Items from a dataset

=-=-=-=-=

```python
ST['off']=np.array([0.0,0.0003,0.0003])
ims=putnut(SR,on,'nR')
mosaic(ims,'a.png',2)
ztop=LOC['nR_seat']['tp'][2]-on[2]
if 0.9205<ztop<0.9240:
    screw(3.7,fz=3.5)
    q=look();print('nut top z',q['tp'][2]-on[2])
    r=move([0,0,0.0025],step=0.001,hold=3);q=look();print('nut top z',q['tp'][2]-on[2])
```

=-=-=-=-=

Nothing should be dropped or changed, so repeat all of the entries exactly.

```python
ST['off']=np.array([0.0,0.0003,0.0003])
ims=putnut(SR,on,'nR')
mosaic(ims,'a.png',2)
ztop=LOC['nR_seat']['tp'][2]-on[2]
if 0.9205<ztop<0.9240:
    screw(3.7,fz=3.5)
    q=look();print('nut top z',q['tp'][2]-on[2])
    r=move([0,0,0.0025],step=0.001,hold=3);q=look();print('nut top z',q['tp'][2]-on[2])
```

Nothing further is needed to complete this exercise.